As recited in respondents' brief, ‘The Appellant, Louis Damiani, was a Deputy Sheriff of Los Angeles County who was discharged for cause on November 18, 1954. He requested a hearing before the County Civil Service Commission, one of the Respondents herein. A formal hearing was held on December 22 and 23, 1954 and the Commission sustained the discharge. Damiani petitioned the Superior Court for a Writ of Mandate, which was denied, and the appeal is from such denial.
‘Appellant was charged with filing a report he knew to be false, stating that his superior officer, Sergeant Mallette, was intoxicated when serving as a uniformed officer at a junior high school dance, October 15, 1954. It was also charged that he violated rules of the Sheriff's Office requiring official communications to be sent through the chain of command and that he had been suspended twice for disciplinary reasons.’
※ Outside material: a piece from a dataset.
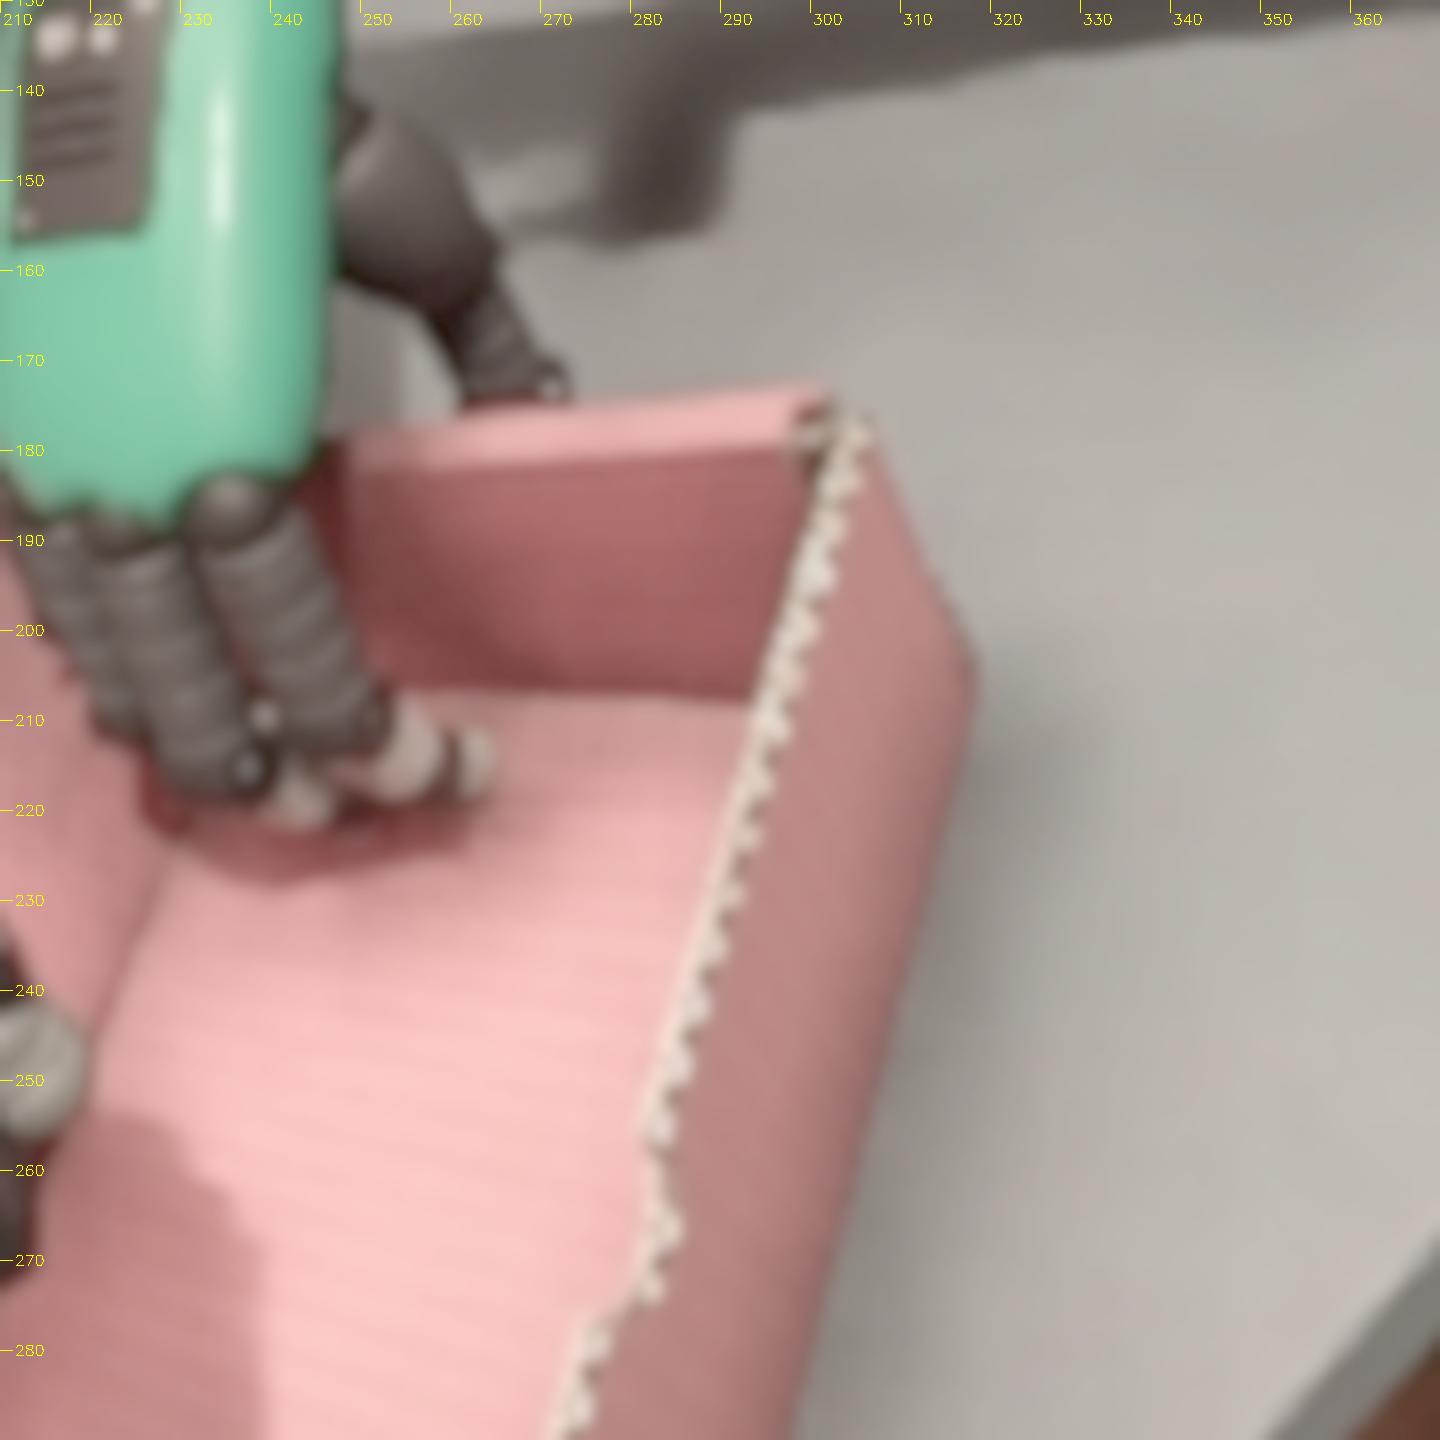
As pointed out by appellant, ‘The petitioner was charged with violating Section 1205 of the Manual of Policy and Ethics of the Sheriff's Department of the County of Los Angeles in that allegedly on or about October 30, 1954, without going through channels petitioner communicated in writing directly with Captain Mullison of the Sheriff's Emergency Reserve that a member of the Emergency Reserve, Deputy Weberg, was unfit and unqualified to serve as a member of this Department.’ Also that, ‘Petitioner was charged with violation of Sections 1407, 1431, 1444 and 1502 of the Manual of Policy and Ethics, in that he allegedly, on or about October 25, 1954, reported in writing that one Sergeant Byron A. Mallette was intoxicated while off duty but working on an approved outside assignment as a uniformed officer.’
Although appellant's contentions are not without merit they are highly technical. As respondent points out, ‘It is not the function of the appellate court to weigh the evidence before the Superior Court, nor may the Superior Court weigh the evidence before the Civil Service Commission. Neither court may exercise an independent judgment on the evidence. Technically the District Court of Appeal considers whether the decision of the Superior Court is supported by substantial evidence, and the Superior Court determines whether the findings of the Civil Service Commission were supported by substantial evidence. (Moran v. State Board of Medical Examiners, 32 Cal.2d 301 [196 P.2d 20].)’ Incidentally, the findings and conclusions of the trial judge are not included as part of the record on appeal. And, of course, the court may not take judicial notice of county ordinances, rules and regulations of the Sheriff's Office or the Civil Service Commission.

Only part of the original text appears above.